En los años cincuenta colabora con Meyerbeer, Gounod y Berlioz en sus óperas y las estrena: en 1849, «Le Prophète» (Meyerbeer) cuyo personaje Fidès interpretó más de doscientas veces; en 1851, «Sapho» (Gounod), en 1859, «Orfeo» (Berlioz). Tantos afanes resintieron su voz pero aún lograría grandes éxitos con «Fidelio» (Beethoven), «Alceste» (Gluck), «El trovador» (Verdi) e, incluso, colaboró con Wagner en el papel de Isolda en una lectura de Tristán. Finalmente, abandonó la escena en 1863, tras haberla enseñoreado 26 años. Pero se mantuvo en el candelero social y profesional: como consumada pianista, admirada por sus interpretaciones de Chopin, excelente compositora tanto de operetas sobre textos de Turguénev («Trop de femmes», «L’Ogre», «Le Dernier Sorcier», «Cendrillon») como de canciones en francés, español, ruso y alemán, y profesora de canto, cuyos métodos legó en «Una hora de estudio: Ejercicios para la voz» (1880).

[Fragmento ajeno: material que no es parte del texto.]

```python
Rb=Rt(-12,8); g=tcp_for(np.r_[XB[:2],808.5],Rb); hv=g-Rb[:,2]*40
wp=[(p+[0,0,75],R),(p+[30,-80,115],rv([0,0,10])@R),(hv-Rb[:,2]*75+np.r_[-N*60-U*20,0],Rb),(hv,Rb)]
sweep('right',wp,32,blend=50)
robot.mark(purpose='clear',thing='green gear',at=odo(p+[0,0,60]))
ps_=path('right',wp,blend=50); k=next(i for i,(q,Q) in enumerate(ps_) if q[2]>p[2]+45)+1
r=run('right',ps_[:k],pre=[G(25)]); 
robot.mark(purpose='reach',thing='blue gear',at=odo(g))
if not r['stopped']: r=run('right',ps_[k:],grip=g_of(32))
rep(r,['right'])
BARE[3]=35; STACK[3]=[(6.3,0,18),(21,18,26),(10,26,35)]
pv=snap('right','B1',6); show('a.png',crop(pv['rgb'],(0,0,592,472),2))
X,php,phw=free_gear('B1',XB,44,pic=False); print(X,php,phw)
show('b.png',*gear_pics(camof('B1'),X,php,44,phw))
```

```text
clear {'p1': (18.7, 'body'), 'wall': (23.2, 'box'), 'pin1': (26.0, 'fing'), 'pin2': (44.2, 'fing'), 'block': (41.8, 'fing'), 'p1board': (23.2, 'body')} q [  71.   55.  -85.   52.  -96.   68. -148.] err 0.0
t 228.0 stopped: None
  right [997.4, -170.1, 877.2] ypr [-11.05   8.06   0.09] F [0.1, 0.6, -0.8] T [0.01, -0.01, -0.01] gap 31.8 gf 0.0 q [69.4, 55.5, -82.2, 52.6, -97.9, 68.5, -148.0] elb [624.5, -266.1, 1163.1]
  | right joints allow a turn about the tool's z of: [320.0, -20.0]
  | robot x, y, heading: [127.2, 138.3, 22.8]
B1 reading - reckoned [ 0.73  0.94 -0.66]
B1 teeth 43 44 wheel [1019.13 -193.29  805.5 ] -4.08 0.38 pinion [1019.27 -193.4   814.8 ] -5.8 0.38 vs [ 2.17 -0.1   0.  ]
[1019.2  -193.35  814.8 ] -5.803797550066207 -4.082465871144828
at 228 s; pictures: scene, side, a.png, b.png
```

El año 1883 le fue nefasto: perdió en cuatro meses a su marido y a su amante (y quizá, padre de Paul, su cuarto hijo). Pasó un período de desesperación en el que, incluso, intentó suicidarse, pero aquella mujer menuda era de acero y a sus 62 años resurgió dedicándose a guiar las carreras de sus hijos, a la enseñanza de bel canto y composición y a su activo salón musical del boulevard Saint Germain, donde los jueves organizaba conciertos Allí interpretaron sus obras Massenet, Saint-Saëns, Grieg o Chaikovski. Se fue apagando paulatinamente, víctima de reuma y ceguera, pero, casi nonagenaria, tuvo momentos de interés por lo que fuera su mundo, relámpagos de brillante cultura europea a la que tanto había dado: en 1908, Diáguilev organizó la «temporada rusa de París» con conciertos de Rimski-Korsákov, Glinka, Borodin, Chaikovski o Rachmaninov. Musorgski presentó su «Boris Godunov» fuera de Rusia, cantada por el gran Chaliapin y los ballets rusos hacían furor mientras, el 18 de mayo de 1910, Pauline se dormía en un sillón y no despertó… dicen que en su sueño final solo murmuró «Norma», acaso fugaz recuerdo de triunfos memorables en Rusia.

La revolución del libro

Aspecto interesante en esta obra es la revolución del libro apoyada en la alfabetización, que en Francia, avanzó al 20% en el siglo XIX. El libro adquirió enorme prestigio pero era casi inaccesible para los salarios populares. La situación mejoró gracias a la modernización de la imprenta, fabricación de papel, extensión del ferrocarril que permitía que los textos editados en París o Londres estuvieran un día después en ciudades distantes: en Gran Bretaña se llegaron a vender cientos de miles de ejemplares de las obras de Walter Scott, de las «Fábulas» de La Fontaine o de «Las desventuras del joven Werther», de Goethe. Al tiempo, la oferta de títulos creció vertiginosamente y apareció la novela por entregas.